The disagreement grew increasingly bitter last week, with Trump administration officials accusing Anthropic of trying to restrict the military’s operations and impose its own values onto the federal government. Hegseth called Anthropic “sanctimonious,” Michael said Amodei has a “God-complex,” and Mr. Trump called the company “radical left” and “woke.”

The Trump administration gave Anthropic a deadline of last Friday evening to agree to let the military use Claude for “all lawful purposes.” With the two sides still far apart, Mr. Trump on Friday ordered federal agencies to immediately stop using Claude, though the Defense Department was given up to six months to phase the technology out.

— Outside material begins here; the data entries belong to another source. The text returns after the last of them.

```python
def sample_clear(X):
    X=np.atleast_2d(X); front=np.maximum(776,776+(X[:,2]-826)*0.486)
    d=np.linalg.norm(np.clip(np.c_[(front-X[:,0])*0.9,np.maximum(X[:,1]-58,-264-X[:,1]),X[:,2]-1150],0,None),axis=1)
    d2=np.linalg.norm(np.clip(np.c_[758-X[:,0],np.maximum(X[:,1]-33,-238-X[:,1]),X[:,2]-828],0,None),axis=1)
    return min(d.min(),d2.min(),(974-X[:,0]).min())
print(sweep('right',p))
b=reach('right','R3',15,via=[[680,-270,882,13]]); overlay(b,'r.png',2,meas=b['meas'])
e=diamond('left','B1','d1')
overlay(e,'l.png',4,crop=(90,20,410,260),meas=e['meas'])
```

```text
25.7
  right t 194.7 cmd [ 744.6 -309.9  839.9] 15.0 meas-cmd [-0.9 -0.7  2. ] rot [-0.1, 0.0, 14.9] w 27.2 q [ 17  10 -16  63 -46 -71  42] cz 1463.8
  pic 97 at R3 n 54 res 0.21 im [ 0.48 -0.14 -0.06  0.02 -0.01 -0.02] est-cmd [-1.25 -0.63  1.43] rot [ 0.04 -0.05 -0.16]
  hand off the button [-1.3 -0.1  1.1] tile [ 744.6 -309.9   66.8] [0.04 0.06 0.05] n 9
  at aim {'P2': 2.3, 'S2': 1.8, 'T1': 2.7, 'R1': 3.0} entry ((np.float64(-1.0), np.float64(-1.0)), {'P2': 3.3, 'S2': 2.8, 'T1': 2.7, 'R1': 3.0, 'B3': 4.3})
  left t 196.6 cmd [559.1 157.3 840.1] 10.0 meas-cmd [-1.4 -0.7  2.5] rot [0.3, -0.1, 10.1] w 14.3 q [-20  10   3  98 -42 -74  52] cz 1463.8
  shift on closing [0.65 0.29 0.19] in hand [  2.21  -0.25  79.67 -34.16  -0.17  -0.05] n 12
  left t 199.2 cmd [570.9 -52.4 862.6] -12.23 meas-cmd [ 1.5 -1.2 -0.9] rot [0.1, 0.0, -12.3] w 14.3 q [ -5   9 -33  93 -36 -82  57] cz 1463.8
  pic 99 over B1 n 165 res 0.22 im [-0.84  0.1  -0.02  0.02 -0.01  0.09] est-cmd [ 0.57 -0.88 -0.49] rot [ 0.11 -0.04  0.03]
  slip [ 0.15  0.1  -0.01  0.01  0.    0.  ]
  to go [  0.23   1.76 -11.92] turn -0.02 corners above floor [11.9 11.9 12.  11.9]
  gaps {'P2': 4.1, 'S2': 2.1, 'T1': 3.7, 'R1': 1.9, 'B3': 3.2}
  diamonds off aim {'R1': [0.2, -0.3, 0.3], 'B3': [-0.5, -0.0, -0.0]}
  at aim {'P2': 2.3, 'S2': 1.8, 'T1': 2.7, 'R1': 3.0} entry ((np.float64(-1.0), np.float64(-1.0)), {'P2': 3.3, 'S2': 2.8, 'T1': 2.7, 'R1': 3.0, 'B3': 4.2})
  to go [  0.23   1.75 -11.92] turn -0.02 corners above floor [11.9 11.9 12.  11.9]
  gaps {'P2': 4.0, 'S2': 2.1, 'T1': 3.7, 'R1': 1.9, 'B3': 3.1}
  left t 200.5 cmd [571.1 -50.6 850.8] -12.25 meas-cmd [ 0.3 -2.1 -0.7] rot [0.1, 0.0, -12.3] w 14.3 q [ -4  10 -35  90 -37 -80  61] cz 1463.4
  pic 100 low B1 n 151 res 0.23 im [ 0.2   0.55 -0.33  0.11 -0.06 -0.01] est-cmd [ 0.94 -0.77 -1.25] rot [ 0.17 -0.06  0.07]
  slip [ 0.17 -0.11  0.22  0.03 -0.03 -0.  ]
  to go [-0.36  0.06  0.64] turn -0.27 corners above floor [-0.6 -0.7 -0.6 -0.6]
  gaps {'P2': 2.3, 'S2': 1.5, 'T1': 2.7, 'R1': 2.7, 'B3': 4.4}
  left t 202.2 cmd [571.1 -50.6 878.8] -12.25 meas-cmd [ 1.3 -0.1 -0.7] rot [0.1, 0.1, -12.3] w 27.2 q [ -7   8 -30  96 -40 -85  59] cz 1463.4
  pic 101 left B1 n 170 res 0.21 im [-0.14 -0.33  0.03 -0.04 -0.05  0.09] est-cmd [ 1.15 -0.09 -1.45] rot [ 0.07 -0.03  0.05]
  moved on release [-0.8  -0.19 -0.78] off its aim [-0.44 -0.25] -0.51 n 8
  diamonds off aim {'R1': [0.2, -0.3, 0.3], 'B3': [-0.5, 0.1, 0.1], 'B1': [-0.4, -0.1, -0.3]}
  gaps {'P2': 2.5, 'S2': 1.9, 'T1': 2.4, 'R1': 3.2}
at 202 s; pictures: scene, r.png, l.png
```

Anthropic rival OpenAI — known for ChatGPT — then announced that it had cut a deal with the military.

“From the very beginning, this has been about one fundamental principle: the military being able to use technology for all lawful purposes,” a senior Pentagon official told CBS News on Thursday. “The military will not allow a vendor to insert itself into the chain of command by restricting the lawful use of a critical capability and put our warfighters at risk.”

Amodei has strongly criticized the Trump administration’s decision, calling it “retaliatory and punitive.”

Asked by CBS News last week if he had a message for Mr. Trump, Amodei said “everything we have done has been for the sake of this country” and “for the sake of supporting U.S. national security.”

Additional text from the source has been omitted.